If you want to get in touch with Academy (who make the M2 blades) then shoot me an email off-line and I'll give you their number. Probably inappropriate for me to provide it on-line. (I've no commercial interest in their operations). Locally you can get in touch with MIK International (Adelaide) or Carbatec to get a Hock iron or L-N replacement iron in A2. I believe that they stock them.
Cheers,
eddie
Ben,
Remembered one more simple link, look into the individual categories for "metallurgy demystified":
http://www.leevalley.com/home/articles.asp?section=32&action=details&SID=&ccurrency=2
I've posted an off-the-cuff summary of tool steel metallurgy at another site before. Nothing different to what was in the first two links and this one above. Here tis.
Cheers,
eddie
This has been a very informative thread, but something raised my curiosity and I gotta ask - You were handplaning fence palings in order to make a coffee table?
Man, you are the hand tool hero!
I love handtools myself, but I believe if I had a bunch of fence palings that had been outside for a long time, they would be making some runs through a jointer and and thickness planer before I attacked them with handtools - if nothing else to give them a good shakedown and make sure none of those huge Australian spiders were lurking inside of any knotholes. <G>
I was not a fan of your spiders when I lived along the New South Wales coast!
Ed
Ed,
I asked/ask myself the same thing regularly. I may break down and buy a second hand quality jointer, but I do all my work late at night in the garage, which is attached to the house. Therefore, anything that makes noise is out immediately
I'd rather resharpen a plane blade than a jonter blade flattening the fence palings - when I had them scrubbed flat, 3/4 of the work was done.
(Just don't look under the table top, as I only bothered flattening one side and only got the outside 12" to thickness)
Cheers,
eddie
Edited 7/6/2003 7:11:03 PM ET by eddie (aust)
Ed
You should know those Aussie's are hearty from living in NSW. I got a kick from the pubs in Sydney. No tables, just the bar and a rail at the bottom. Open 23 hours a day. They can stand there an drink for 23 hours.

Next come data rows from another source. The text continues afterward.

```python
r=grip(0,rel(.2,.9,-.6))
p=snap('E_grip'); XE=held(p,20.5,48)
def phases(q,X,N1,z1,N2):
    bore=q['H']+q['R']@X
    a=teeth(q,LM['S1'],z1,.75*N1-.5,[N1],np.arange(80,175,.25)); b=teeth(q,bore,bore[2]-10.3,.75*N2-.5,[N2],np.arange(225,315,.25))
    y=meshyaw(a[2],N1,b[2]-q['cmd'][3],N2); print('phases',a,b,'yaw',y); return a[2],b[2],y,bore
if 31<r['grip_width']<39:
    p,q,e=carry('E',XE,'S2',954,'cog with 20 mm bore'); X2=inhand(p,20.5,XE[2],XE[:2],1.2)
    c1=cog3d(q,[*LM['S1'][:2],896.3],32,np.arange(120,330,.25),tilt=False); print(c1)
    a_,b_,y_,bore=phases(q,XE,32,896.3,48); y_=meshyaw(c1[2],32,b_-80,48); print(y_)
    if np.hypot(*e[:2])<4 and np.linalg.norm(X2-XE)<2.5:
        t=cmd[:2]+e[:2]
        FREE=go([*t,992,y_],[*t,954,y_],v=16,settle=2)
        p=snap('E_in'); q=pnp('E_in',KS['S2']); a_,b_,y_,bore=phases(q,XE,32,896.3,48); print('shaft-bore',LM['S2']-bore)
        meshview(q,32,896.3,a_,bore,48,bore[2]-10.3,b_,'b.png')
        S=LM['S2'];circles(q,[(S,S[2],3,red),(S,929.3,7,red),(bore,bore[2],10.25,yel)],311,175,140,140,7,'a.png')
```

Close at 6 AM till 7 AM for clean up. Everyone just bought about 3 beers to hold them on the side-walk outside till 7 AM. ha..ha..
Now I know how they work up that thirst. Obviously hand planing fence palings. < G >
sarge..jt
Thanks for all your in-depth information Larry Williams and Eddie, I like to know the theory behind all the 'this steel is better than that steel' and 'our blades are better than your blades', especially when there are so many conflicting views. I love finding out "why?".
Thanks for those links Eddie, they were very informative. The M-2 looks the goods. While it may be a little more brittle then the A-2, the abrasive resistance appears to be usefully better, and a wee bit higher in the Rc. as well.
Do you get your M-2 blades from Academy? (I already have their number). I read about them in the Australian Wood Review (issue 33) they did a comparo' between Stanley, Record, Hock, Samurai, Holty and Academy. The Academy did very well. Apparently they offer a 'Tough Teddy' at 60-62c and a 'Rock Hardson' at 62-64c.
I'm after a second blade for my 4.5 so I can increase the bevel angle and add a back bevel, there-by increasing the cutting angle for those difficult timbers we all love.
When I first bought my plane, I went straight home, took it out of the box and tried very unsuccessfully to plane a bit of wildly figured myrtle beech (http://www.naturallyaust.com.au/11928.html ), soon becoming extremely frustrated at this expensive, useless tool. It is now rapidly becoming a thing of beauty as I learn to tune it and use it properly....sigh.
Ben.
Hi Ben,
Thanks for the feedback. Larry's breakdown was very succinct and readable. Thanks Larry.
Academy have moved to Caloundra, if you don't have the new number, Directory assistance do.
Yes, I use Academy blades - As Larry said, you may find that a standard blade works well enough for you.
I wouldn't get the plane bevel too steep - about 35-40 degrees is as steep as you want to go.
Cheers,
eddie
Ben
Eddie e-mailed me the article you spoke of from Aust. Wood News. It was very helpful as they fairly judged the 6 blades. Results were interesting.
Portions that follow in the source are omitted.